Wisteria, who had been tucking her hair into a bun, suddenly stopped her hands.

“What is it?”

Wisteria turned her head in the direction of the voice.

A sword, which always looked beautiful, was propped up on an ugly, handmade stand.

The tip of the handle was embedded with a gemstone, and it was sheathed from its flat golden guard to its tip.

Wisteria was well aware that there wasn’t a single scratch on the long silver blade inside the scabbard.

The sword always looked as though it was reclining, perhaps because it was so mismatched to the simple stand.

“What didn’t I notice, Salt?”

“Think back. I don’t know if you’re finally getting senile.”

The voice, which was truly rude, came from nothing else but the sword.

The holy sword “Salutis”–Wisteria had been calling it Salt for a long time now–had existed as a sword with its own consciousness for a long time. Ever since Wisteria came to the “Grey Lands,” it had been her only roommate.

Is there something wrong? Wisteria automatically looked around.

But at first, the scenery seemed the same as usual.

A wooden bunk was by the window, and small pots of plants were lined up on the window sill.

Against the wall, there were shelves lined with sheaves of record boards printed by Wisteria herself and baskets she had woven.

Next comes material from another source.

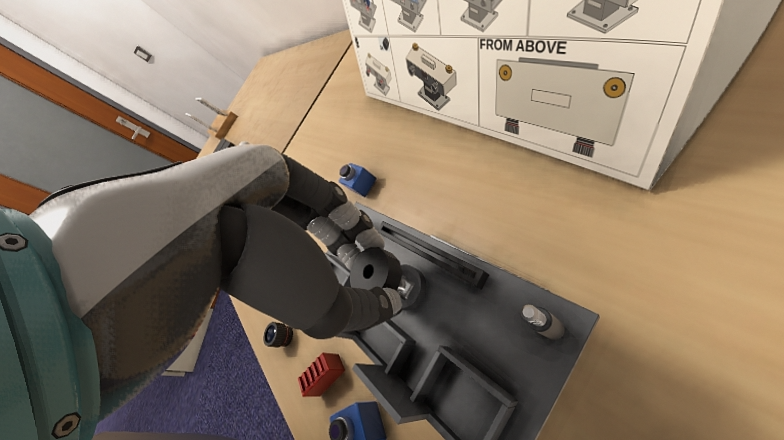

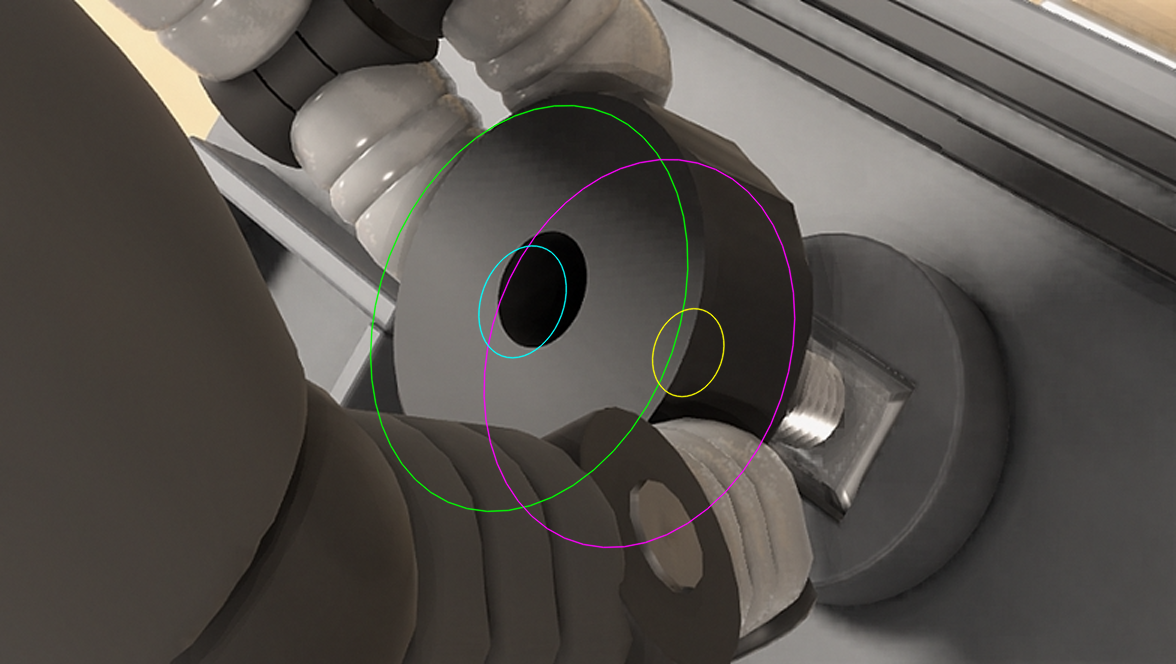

By the pillow on the bunk was the chair she was currently sitting in and a writing desk. There was nothing strange about the mirror on the desk for the bare minimum of dressing herself.

She even looked up at the ceiling. There were no beams or pillars, just wild swirls on a bare wooden surface. In between the swirls, there were luminous stones embedded as a light source, and small pots of plants were hung from the ceiling.

Neither the walls nor floor were flat upon closer inspection.

Wisteria, looking around her house once again, noticed something strange.

She turned her eyes back to the ceiling she had looked at earlier. Something was slightly different.

Then she noticed.

At some point, a dazzling white flower sprouted in one of the hanging pots. It had been a white bud for a long time, but now it was quietly opening.

“Has it been twenty-three years since it bloomed?”

“That’s right. Congratulations, Irene. You have now reached forty-three years. You have even surpassed the age group of a mature woman. You have become a fine old woman while staying a lonely spinster. Even that bud has bloomed, and yet you–”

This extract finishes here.